County mulling lower hunting age

This state Department on Environmental Conservation photo shows 14-year-old Ian Mikulicic with a deer taken in 2014. Lawmakers are considering lowering the age of hunting with a firearm from 14 to 12.

OSWEGO — Twelve-year-old hunters could soon be permitted to pursue deer with a firearm in Oswego County, as county lawmakers consider opting into a state pilot program that would lower the age from 14 to 12.

State lawmakers earlier this year adopted a temporary program that runs through 2023 that, if approved by counties, allows for 12- and 13-year-olds to hunt deer in season with a rifle, shotgun, muzzleloader or crossbow with a supervised adult who has at least three years of hunting experience. The Oswego County Legislature is considering a proposal to opt into the pilot program, and officials said the measure is expected to pass with overwhelming support.

The county Legislature is holding a public hearing on the proposal tonight at 7 p.m. at the county Legislative Office Building in Oswego.

Oswego County Legislature Chairman James Weatherup, R-Central Square, said the proposal to lower the hunting age provides an opportunity for young people to get involved in the sport, and noted under current state and local law, 12- and 13-year-olds can already hunt small game with firearms.

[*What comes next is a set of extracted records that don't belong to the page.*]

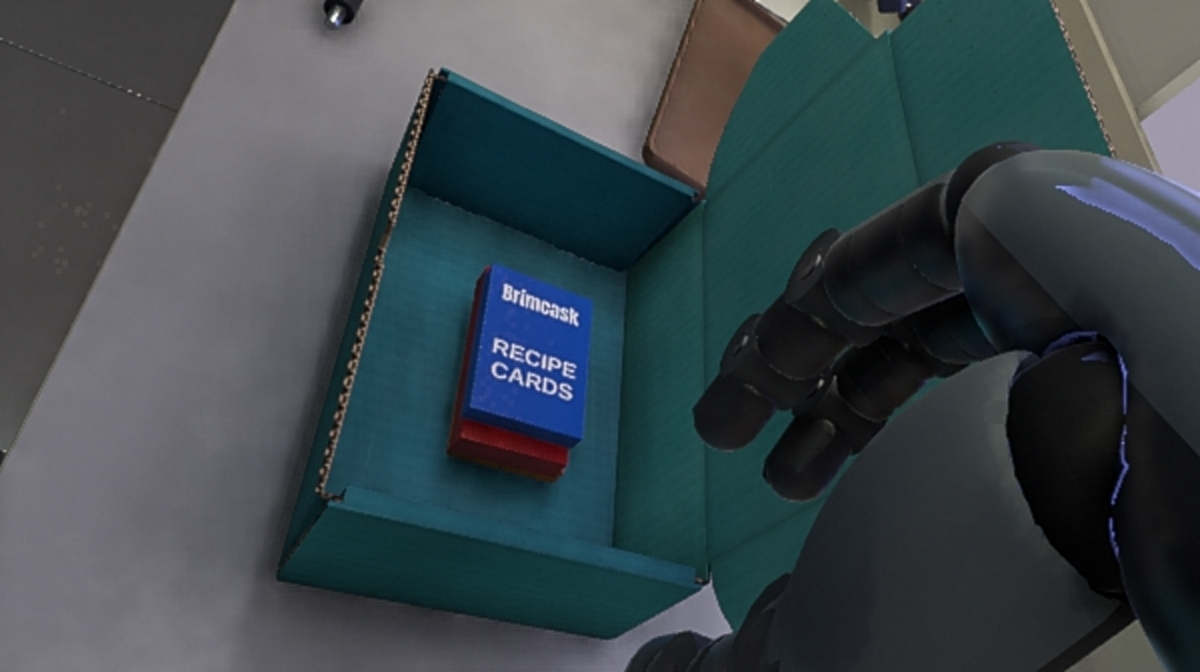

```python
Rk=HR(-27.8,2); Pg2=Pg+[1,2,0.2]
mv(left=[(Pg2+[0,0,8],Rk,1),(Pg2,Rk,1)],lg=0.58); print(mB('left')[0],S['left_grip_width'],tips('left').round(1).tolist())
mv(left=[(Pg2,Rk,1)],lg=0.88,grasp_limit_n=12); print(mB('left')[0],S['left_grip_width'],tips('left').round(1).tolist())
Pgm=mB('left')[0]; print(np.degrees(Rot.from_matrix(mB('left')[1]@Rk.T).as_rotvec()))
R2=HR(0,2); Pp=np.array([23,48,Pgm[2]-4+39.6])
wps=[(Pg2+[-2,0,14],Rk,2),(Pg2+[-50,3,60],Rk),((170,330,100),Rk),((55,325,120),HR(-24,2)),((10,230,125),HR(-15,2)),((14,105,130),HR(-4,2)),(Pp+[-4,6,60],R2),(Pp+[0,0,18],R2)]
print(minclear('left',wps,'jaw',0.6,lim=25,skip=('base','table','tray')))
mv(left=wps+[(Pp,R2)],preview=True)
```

“This is an opportunity for personal responsibility and to teach kids responsibility,” Weatherup said, adding hunting is also an important part of the Oswego County and upstate New York way of life. “What it does is starts kids on a path of sportsmanship, and firearm safety is part of that.”

Weatherup noted lowering the hunting age is a statewide effort and said the measure is likely to pass in virtually every upstate New York county. He also pointed out young hunters are still required to complete hunter safety courses, follow state and local laws and regulations, and be supervised by an adult.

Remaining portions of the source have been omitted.